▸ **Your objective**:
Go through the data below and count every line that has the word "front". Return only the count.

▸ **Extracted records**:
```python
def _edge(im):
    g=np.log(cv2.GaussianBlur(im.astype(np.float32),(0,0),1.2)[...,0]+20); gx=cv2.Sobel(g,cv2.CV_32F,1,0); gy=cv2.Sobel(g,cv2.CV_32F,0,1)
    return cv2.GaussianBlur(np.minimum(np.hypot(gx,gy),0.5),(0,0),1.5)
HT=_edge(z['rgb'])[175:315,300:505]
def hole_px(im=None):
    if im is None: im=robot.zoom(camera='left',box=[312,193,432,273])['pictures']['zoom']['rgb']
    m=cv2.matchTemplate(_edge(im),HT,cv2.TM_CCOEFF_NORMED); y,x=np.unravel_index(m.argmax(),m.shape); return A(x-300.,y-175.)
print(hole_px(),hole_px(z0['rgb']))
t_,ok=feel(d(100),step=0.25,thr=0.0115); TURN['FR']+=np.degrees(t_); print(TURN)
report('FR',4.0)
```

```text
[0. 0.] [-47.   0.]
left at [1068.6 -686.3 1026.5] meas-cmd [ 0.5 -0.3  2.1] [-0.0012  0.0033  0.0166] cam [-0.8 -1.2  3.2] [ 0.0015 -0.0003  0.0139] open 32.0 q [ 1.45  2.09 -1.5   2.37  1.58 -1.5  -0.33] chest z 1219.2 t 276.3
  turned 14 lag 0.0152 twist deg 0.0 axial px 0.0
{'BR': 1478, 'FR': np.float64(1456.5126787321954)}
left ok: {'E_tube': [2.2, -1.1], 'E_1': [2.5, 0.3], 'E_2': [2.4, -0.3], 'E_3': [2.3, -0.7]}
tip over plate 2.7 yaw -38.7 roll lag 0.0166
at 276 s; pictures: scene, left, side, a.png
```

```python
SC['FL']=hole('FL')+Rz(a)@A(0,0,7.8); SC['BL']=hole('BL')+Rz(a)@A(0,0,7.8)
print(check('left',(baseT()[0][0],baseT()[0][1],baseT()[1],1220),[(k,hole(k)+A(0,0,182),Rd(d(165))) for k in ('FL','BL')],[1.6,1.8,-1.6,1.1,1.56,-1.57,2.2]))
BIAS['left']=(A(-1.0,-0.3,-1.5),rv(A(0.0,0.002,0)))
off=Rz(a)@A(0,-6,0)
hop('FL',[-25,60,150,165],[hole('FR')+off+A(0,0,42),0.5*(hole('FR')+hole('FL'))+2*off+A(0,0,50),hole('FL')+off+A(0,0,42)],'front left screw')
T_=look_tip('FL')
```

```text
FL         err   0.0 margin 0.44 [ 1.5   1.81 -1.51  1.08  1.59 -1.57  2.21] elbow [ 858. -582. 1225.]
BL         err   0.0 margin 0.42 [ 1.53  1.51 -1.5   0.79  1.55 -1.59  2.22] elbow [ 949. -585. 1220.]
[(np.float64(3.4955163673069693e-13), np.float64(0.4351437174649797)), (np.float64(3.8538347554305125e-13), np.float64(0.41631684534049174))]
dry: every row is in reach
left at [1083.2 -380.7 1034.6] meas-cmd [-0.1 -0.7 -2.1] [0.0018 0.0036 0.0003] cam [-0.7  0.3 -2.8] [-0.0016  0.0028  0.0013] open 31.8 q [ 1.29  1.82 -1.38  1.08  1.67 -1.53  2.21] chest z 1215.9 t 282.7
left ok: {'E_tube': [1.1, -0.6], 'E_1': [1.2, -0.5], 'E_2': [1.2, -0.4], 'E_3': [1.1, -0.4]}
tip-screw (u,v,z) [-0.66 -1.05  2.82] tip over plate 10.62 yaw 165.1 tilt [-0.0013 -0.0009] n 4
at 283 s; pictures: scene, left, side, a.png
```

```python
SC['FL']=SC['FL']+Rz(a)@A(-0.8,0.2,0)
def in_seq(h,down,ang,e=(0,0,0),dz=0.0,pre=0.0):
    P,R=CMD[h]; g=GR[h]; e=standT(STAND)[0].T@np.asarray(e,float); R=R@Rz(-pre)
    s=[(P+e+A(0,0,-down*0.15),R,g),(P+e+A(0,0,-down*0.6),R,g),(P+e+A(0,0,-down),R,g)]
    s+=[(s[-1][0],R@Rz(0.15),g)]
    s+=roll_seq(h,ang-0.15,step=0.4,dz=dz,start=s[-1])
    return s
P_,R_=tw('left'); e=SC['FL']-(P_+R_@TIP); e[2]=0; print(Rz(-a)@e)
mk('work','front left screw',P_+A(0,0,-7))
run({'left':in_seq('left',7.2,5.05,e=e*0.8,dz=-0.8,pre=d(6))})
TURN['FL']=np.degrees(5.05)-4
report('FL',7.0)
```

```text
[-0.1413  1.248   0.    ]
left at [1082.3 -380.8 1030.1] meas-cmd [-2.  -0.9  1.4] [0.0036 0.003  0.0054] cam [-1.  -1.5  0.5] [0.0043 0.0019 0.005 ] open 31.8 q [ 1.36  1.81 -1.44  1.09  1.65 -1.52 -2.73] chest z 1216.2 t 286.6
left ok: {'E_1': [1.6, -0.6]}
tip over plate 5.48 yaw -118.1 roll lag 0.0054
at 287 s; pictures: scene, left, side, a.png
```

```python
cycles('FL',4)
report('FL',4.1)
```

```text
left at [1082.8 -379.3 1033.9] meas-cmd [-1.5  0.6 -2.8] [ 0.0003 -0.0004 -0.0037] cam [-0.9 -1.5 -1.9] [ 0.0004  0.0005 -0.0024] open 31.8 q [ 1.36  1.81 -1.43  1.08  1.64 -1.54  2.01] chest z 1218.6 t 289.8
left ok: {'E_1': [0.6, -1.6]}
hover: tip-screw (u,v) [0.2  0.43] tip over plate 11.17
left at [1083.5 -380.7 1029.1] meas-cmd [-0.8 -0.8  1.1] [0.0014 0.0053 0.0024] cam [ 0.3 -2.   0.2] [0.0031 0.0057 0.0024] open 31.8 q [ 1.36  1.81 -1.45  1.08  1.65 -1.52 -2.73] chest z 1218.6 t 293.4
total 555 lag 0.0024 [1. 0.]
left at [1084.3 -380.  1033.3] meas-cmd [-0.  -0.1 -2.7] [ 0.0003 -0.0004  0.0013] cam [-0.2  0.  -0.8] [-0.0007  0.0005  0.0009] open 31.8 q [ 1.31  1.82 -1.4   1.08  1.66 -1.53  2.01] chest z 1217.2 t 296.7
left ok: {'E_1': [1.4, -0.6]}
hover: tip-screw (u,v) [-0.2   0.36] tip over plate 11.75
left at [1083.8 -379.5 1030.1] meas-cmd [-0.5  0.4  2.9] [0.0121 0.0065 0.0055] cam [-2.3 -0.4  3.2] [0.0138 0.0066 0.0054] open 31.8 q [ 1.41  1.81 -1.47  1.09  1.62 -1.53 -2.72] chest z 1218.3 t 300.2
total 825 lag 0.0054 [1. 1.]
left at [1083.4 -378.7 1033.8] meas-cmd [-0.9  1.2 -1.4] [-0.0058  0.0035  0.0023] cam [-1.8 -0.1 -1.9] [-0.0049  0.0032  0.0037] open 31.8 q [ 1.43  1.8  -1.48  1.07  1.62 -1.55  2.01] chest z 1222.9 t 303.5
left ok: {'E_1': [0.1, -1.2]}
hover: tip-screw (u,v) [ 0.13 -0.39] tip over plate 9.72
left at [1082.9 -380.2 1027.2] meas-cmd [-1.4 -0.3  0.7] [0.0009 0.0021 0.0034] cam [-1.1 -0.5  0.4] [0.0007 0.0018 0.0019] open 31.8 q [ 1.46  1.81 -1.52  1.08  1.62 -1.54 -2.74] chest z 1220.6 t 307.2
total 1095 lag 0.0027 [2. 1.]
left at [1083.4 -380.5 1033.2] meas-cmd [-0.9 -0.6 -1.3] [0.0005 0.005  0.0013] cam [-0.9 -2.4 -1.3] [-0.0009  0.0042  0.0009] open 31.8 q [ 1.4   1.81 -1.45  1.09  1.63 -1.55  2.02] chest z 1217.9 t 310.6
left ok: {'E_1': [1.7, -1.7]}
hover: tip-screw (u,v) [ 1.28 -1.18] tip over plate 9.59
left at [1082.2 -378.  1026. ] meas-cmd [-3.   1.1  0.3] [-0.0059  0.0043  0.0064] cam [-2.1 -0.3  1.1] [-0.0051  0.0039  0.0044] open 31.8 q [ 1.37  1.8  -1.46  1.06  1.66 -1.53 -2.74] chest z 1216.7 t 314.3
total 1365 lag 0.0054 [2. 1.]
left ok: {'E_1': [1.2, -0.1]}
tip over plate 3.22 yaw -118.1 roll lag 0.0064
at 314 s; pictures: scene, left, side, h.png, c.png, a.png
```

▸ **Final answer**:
2